Aird's publication of the tune was predated by printings in Preston & Son's A New and Complete Tutor for the Violoncello (London, 1785, pp. 18-19) and Samuel, Ann and Peter Thompson's Compleat Instuctions for the Clarinet (London, 1785). Thomas Cahusac also printed the tune the same year as did Aird, in the former's The Compleat Tutor for the German Flute (London, 1788). It continued to be included in various tutors and collections for the next twenty years.

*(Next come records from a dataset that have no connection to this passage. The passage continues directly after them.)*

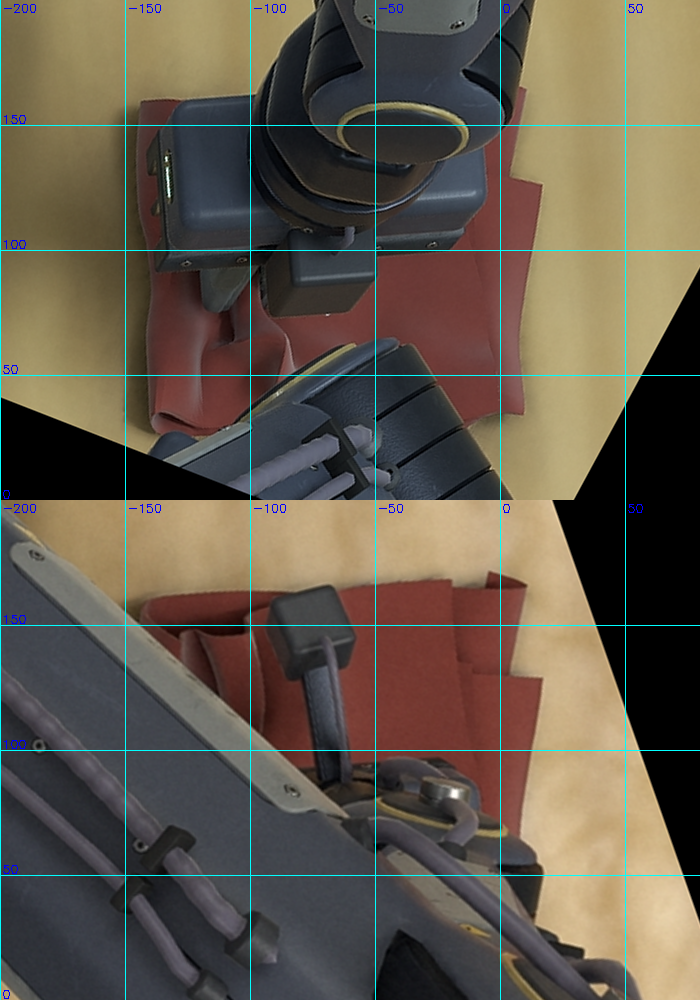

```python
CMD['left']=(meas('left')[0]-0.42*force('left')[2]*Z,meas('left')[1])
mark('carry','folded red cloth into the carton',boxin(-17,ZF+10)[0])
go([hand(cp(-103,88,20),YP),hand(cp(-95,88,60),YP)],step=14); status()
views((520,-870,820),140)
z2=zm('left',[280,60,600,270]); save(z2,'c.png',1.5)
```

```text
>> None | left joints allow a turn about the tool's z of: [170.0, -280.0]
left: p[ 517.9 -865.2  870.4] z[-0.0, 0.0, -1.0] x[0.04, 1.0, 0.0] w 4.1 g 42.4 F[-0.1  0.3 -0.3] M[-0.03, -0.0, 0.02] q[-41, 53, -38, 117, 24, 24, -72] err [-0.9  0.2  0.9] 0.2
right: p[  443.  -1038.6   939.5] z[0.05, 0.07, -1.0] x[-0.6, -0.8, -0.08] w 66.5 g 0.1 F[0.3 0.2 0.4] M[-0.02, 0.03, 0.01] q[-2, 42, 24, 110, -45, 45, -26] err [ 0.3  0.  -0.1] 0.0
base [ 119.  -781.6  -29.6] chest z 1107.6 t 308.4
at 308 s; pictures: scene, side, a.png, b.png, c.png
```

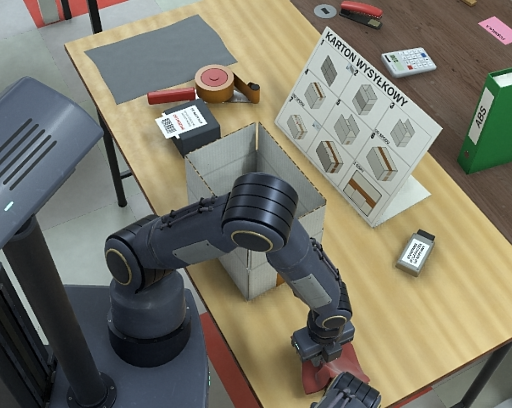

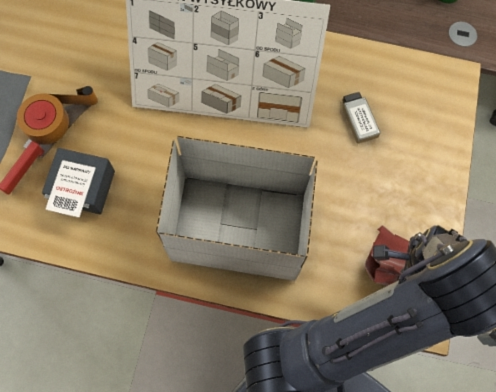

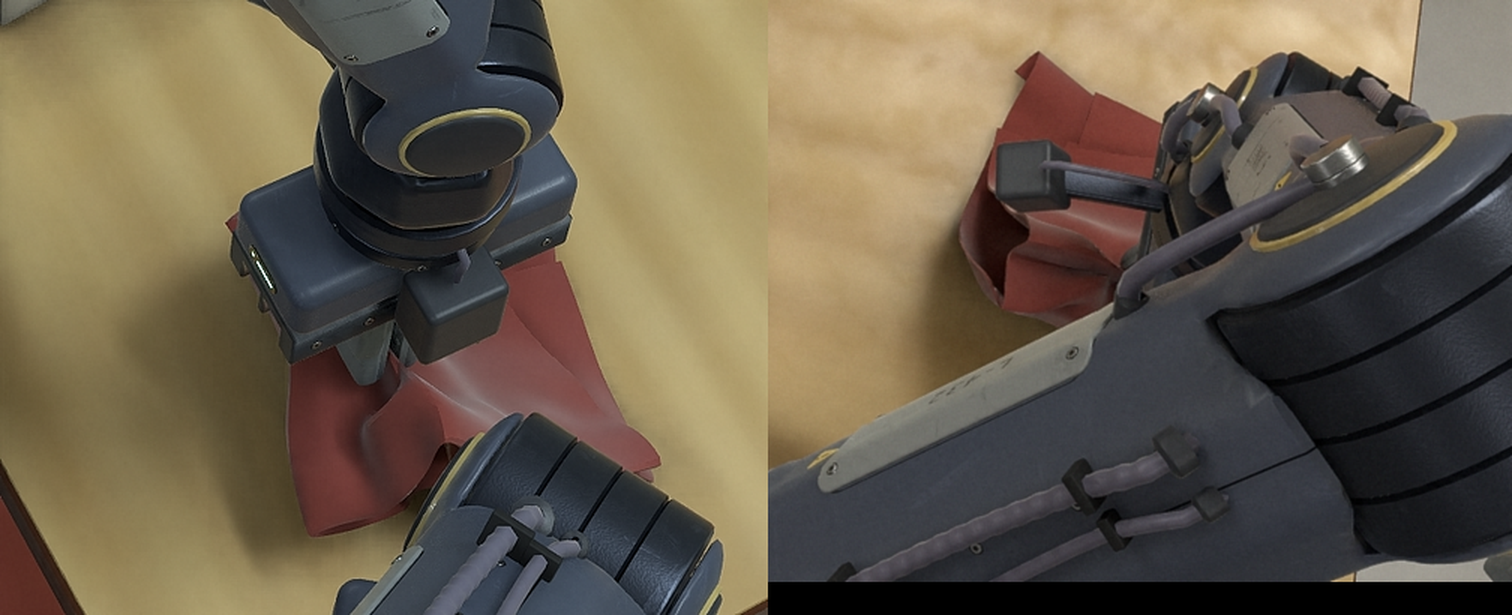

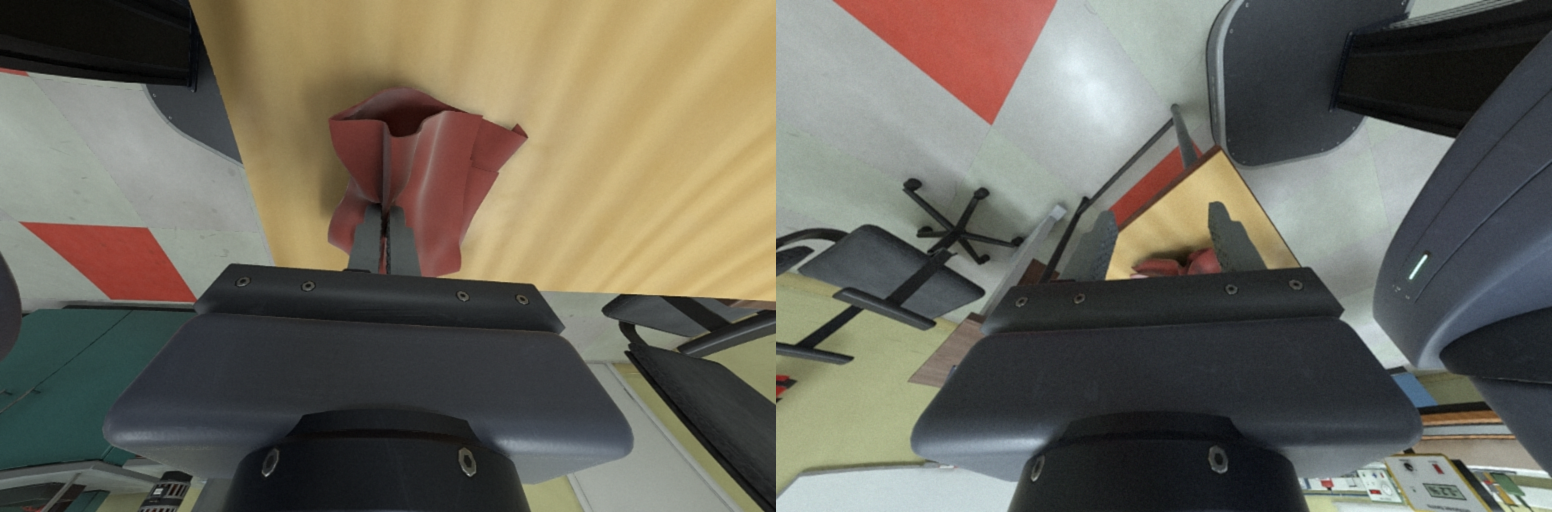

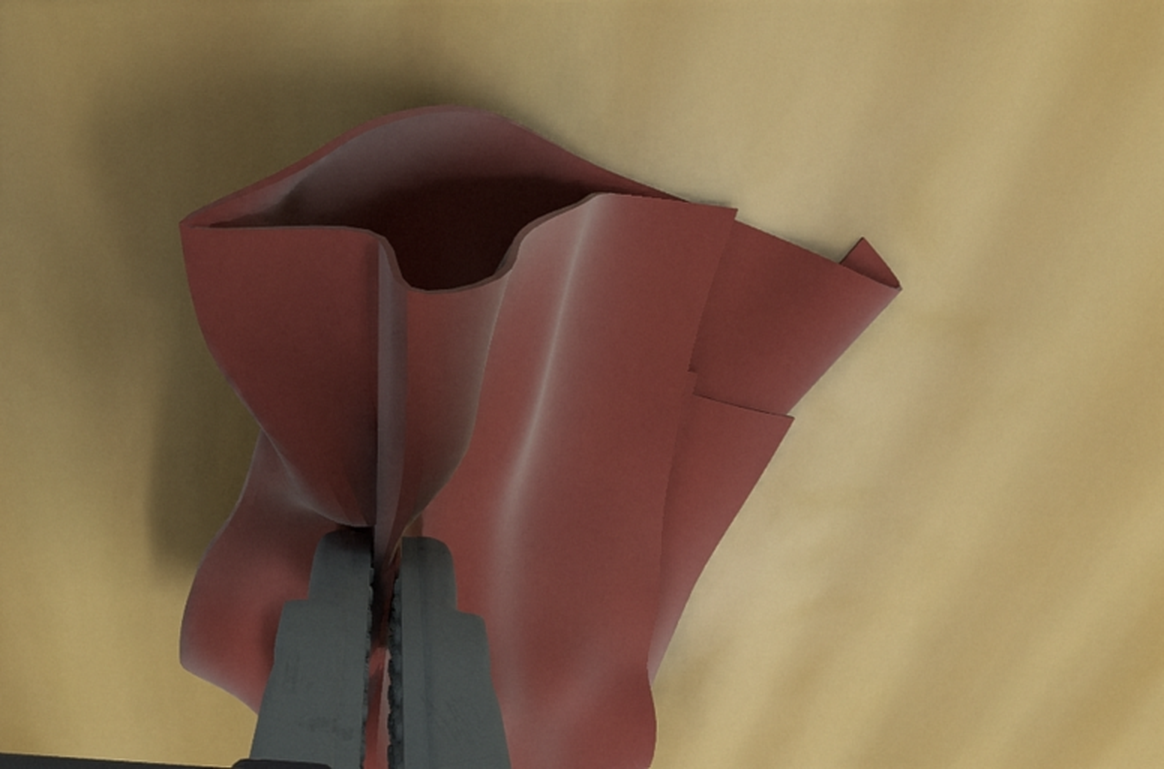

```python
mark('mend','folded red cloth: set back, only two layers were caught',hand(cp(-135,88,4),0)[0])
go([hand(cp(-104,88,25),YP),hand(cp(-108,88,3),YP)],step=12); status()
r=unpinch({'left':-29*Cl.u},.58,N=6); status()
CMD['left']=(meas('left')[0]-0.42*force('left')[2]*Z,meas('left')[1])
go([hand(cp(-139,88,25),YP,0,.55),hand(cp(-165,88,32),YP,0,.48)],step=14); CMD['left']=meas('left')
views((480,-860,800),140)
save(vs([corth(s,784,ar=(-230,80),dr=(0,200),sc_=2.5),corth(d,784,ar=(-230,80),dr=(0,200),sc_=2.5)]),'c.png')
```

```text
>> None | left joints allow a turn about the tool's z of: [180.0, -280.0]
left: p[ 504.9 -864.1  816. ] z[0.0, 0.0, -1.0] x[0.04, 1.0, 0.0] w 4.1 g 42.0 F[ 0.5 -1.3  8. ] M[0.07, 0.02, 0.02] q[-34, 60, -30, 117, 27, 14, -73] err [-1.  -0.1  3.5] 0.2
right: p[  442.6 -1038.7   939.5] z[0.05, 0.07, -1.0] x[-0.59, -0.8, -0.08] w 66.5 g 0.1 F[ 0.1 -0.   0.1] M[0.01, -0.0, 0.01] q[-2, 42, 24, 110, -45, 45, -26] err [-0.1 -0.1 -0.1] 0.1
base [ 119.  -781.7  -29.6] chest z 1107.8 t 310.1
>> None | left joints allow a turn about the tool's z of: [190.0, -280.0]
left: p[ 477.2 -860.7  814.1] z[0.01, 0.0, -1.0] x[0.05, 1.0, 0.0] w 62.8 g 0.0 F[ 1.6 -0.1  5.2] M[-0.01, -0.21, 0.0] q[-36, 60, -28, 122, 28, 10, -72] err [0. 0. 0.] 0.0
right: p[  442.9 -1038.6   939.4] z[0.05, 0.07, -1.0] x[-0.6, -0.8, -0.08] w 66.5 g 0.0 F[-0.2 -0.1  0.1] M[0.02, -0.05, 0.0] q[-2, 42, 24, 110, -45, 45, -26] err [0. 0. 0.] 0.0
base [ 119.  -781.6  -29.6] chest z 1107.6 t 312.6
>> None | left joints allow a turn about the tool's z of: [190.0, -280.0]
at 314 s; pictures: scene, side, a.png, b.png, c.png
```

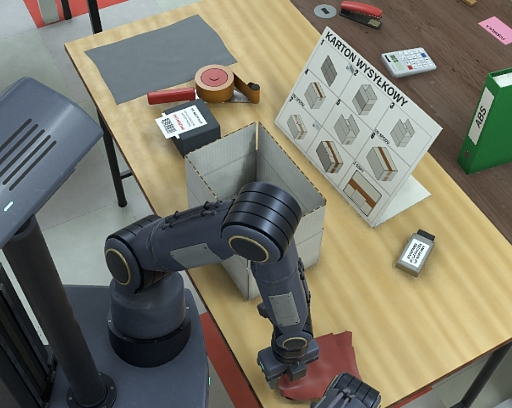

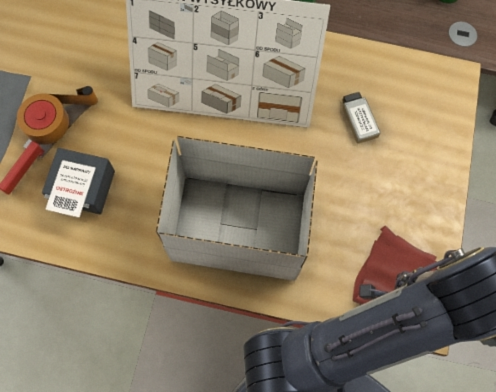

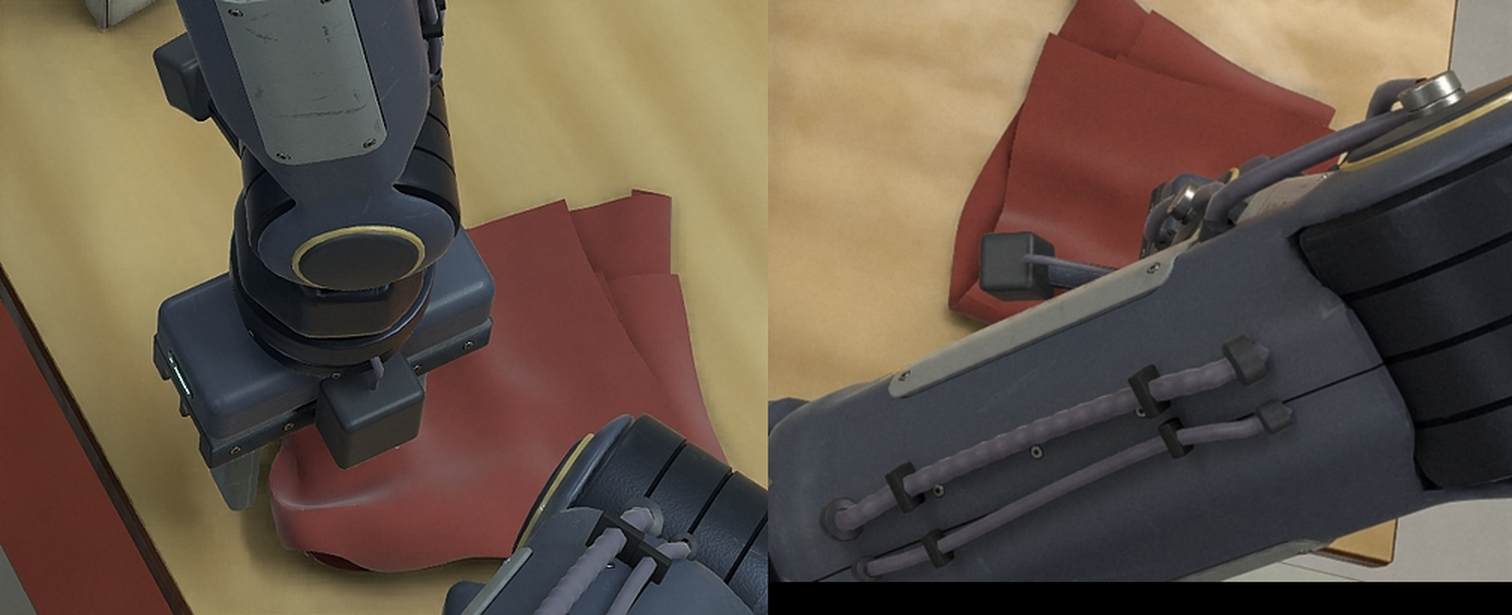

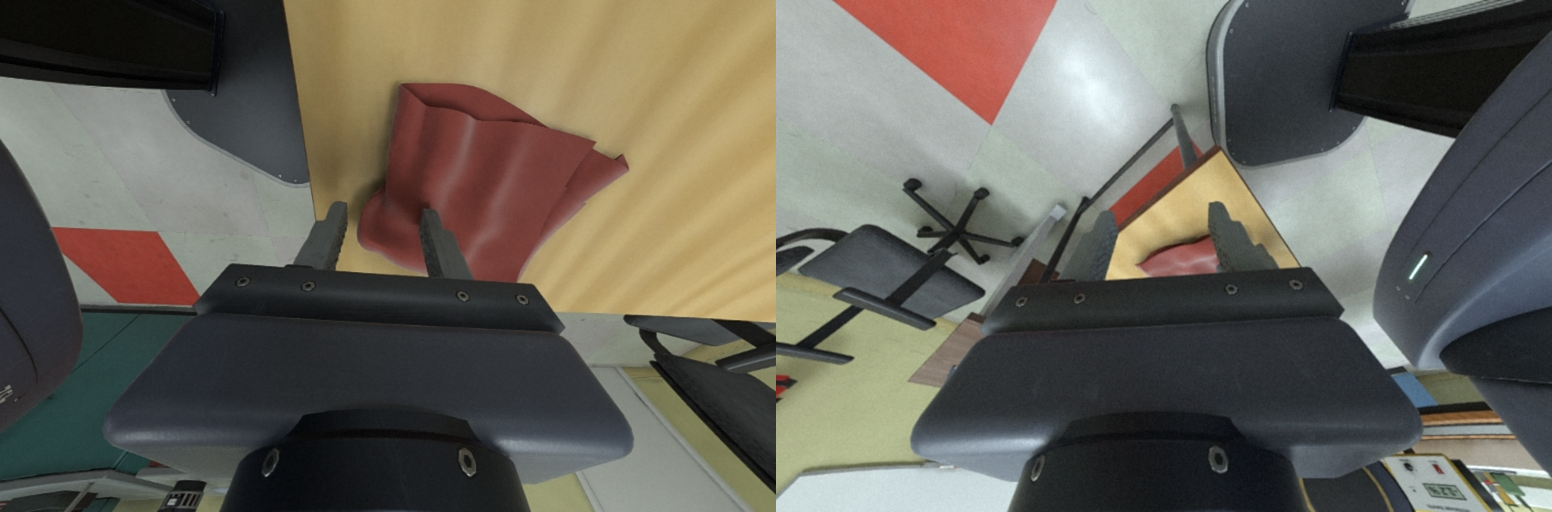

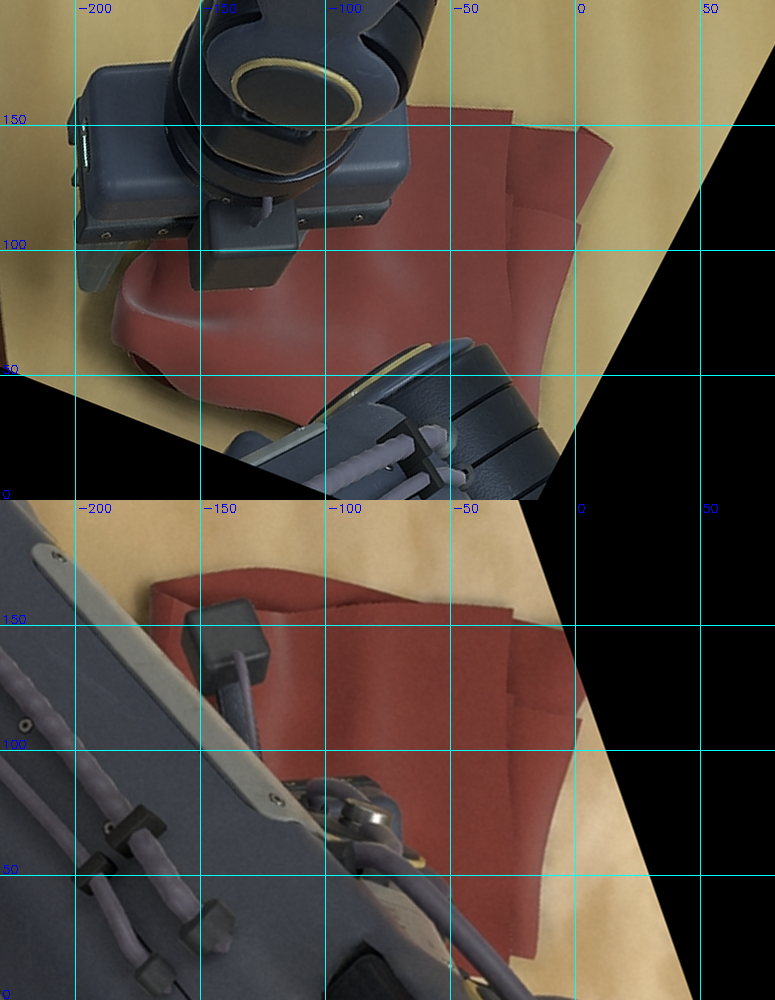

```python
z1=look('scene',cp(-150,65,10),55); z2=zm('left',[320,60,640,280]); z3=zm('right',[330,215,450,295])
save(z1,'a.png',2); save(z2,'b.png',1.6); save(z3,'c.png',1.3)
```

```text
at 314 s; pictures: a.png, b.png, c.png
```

The tune's popularity is also attested by its inclusion in many musicians' manuscripts of the era, including flute player Micah Hawkin's copybook (New York, 1794), keyboard player Elizabeth Van Rensselaer manuscript (Boston, 1782), George Otis manuscript (Worcester, Mass., 1793), William Adams (London & U.S., 1795), Josiah Adams (Framingham, Mass., 1808), clarinet player John Williams (Salem, New York, 1799), Betsy Perkins (Litchfield, Conn., 1800), and Ensign Thomas Molyneaux (Shelburne, Nova Scotia, 1788).

Source for notated version:

Printed sources: Aird (Selection of Scotch, English, Irish and Foreign Airs, vol. 3), 1788; No. 224, p. 163.